Now the variational equation (from varying $W$ with respect to the $g_k$) can be written simply: (note that variations of $u_k$ and of $v_k$ are not independent: $\delta u_k = - {u_k}^2 v_k \delta g_k$, $\delta v_k = {u_k}^3 \delta g_k$)
$$\begin{equation} \delta W = {u_k}^2 \delta g_k \left( 4 (\epsilon_k - \mu) {v_k} {u_k} + 2 (\sum_{k^\prime} {V_{k k^\prime} \Delta_{k^\prime} \over 2 E_{k^\prime}}) ({u_k}^2 - {v_k}^2) \right) = 0. \end{equation}$$
Then substituting in the gap equation gives
$$\begin{equation} {u_k}^2 - {v_k}^2 = {\epsilon_k - \mu \over E_k}, \end{equation}$$
which combined with the constraint ${u_k}^2 + {v_k}^2 = 1$ gives
$$\begin{equation} {u_k}^2 = \frac{1}{2}\left(1 + {\epsilon_k - \mu \over E_k}\right),\quad {v_k}^2 = \frac{1}{2}\left(1 - {\epsilon_k - \mu \over E_k}\right). \end{equation}$$

We can think of this wavefunction as describing a large number $N/2$ of "Cooper pairs", all in the zero-momentum and zero-spin state. However, note that there is still a hint of the fermionic nature of the underlying electrons, since we had to use all the electron states up to the Fermi level in order to make these Cooper pairs. The connection to the Ginzburg-Landau equation is, in words, that the LG equation describes the wavefunction of Cooper pairs, which in the absence of an external potential are all in the same center-of-mass state.

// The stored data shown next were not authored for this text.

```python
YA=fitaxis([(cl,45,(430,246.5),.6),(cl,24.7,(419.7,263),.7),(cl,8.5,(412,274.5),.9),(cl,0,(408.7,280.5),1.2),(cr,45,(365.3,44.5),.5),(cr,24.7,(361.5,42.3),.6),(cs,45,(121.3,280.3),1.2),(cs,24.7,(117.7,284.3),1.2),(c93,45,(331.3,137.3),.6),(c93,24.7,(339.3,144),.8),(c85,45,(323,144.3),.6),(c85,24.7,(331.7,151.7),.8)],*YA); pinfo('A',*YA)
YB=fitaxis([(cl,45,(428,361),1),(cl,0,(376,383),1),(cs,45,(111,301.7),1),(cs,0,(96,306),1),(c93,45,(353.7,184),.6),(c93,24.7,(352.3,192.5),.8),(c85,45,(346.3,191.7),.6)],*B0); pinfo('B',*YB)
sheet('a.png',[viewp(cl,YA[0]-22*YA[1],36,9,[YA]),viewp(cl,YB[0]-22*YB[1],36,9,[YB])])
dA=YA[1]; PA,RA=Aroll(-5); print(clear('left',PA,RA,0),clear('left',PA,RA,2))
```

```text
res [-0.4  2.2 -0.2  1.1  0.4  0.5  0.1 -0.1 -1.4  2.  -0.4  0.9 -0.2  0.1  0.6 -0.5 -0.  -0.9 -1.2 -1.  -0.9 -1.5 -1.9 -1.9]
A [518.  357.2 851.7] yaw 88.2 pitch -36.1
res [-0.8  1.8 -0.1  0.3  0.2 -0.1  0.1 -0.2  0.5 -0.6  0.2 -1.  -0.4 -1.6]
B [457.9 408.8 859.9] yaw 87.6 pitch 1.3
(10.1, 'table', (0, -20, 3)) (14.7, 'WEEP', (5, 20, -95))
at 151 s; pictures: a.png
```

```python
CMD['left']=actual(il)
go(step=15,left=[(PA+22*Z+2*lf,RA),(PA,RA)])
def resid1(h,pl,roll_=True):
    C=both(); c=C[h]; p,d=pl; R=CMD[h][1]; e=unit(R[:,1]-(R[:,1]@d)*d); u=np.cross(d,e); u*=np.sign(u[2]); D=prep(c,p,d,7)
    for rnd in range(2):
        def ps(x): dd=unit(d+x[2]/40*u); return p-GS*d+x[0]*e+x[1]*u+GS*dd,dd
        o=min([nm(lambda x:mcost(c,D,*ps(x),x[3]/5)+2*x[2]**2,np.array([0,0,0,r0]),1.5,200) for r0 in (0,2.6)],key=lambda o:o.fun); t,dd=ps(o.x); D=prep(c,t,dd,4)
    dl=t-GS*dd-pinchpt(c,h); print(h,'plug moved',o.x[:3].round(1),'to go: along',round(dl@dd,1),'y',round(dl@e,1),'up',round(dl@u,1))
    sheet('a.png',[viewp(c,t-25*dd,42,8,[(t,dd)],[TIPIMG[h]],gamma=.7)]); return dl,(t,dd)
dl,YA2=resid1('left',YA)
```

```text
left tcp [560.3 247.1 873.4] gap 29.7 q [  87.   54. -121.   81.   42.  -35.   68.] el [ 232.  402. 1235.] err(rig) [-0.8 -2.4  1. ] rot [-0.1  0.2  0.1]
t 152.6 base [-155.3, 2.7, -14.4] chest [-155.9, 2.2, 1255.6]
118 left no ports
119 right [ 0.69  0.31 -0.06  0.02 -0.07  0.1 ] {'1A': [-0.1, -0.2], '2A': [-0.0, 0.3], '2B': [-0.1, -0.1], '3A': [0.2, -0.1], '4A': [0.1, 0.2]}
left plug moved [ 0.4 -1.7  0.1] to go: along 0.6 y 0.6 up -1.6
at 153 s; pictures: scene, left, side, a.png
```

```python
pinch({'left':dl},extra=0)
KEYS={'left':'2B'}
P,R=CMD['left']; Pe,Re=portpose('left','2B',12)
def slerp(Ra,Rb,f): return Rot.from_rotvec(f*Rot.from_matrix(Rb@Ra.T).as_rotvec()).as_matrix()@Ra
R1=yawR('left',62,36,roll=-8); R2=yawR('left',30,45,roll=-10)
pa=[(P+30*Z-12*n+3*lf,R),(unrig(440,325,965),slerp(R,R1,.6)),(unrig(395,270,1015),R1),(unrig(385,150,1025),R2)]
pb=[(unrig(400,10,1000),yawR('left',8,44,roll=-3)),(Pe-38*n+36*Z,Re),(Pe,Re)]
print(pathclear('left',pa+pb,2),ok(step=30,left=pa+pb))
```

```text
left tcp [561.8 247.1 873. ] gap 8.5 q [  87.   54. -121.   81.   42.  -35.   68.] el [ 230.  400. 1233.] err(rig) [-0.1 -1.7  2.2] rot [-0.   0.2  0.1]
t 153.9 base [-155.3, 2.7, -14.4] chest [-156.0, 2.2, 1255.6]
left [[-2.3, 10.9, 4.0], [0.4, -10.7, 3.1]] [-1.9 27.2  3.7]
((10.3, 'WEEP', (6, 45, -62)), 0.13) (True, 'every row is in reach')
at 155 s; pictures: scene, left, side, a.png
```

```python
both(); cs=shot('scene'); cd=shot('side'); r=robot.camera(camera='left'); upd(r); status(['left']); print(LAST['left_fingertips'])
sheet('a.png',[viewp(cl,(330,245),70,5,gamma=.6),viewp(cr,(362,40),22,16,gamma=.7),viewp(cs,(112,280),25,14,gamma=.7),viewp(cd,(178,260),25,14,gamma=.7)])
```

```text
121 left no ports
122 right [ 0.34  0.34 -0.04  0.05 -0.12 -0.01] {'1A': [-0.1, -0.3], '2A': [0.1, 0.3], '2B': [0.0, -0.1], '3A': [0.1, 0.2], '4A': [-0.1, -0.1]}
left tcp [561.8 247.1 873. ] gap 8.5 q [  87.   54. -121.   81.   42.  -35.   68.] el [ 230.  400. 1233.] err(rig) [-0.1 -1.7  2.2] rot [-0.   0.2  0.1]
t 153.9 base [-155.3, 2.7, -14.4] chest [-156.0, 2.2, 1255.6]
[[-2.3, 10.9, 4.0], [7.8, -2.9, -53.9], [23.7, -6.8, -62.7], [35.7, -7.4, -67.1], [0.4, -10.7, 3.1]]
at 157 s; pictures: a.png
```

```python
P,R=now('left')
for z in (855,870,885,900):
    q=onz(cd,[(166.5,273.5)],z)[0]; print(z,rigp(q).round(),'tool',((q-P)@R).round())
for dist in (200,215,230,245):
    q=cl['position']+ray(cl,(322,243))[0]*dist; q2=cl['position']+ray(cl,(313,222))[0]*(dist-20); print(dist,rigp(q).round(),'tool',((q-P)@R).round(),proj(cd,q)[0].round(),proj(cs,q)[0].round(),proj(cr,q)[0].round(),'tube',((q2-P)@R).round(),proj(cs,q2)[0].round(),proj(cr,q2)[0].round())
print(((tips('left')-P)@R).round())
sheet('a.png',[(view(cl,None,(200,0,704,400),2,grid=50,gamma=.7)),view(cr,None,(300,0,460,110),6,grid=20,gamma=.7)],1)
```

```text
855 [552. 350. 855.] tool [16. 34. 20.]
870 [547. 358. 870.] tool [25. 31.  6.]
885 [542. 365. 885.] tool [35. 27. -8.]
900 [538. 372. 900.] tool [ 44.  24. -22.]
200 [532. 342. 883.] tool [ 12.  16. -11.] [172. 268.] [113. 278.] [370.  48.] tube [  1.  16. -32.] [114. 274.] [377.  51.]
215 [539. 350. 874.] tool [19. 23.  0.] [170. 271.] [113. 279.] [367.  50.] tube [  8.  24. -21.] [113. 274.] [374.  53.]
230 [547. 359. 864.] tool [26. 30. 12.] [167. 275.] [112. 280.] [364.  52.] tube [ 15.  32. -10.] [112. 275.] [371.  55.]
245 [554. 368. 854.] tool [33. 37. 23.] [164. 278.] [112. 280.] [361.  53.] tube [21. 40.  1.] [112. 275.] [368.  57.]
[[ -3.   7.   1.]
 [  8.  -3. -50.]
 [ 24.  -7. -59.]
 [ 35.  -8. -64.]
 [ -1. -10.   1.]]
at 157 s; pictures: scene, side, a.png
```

For now, we are going to make a simple step-function choice for the interaction $V$ that will give a so-called "s-wave" superconductor:
$$\begin{equation} V_{{\bf k},{\bf k}^\prime} = -V < 0 \end{equation}$$
if both ${\bf k}$ and ${\bf k}^\prime$ are within some small distance $\delta k$ of the Fermi level, and 0 otherwise. We will see later how other potentials can give exotic superconductors of other symmetries.

Note that the fractional number variations in the BCS state are statistically very small ($\sim N^{1/2}$, where $N$ is the total number of electrons). We could choose a similar state of well-defined number, but would find that then the phase appearing in the Ginzburg-Landau equation is not well-defined: in this sense number and phase are conjugate variables in a superconductor.

It is amazing that the small attractive residual interaction, which only changes the electron interaction energy by a factor of about $10^{-8}$, can so dramatically change the physical properties.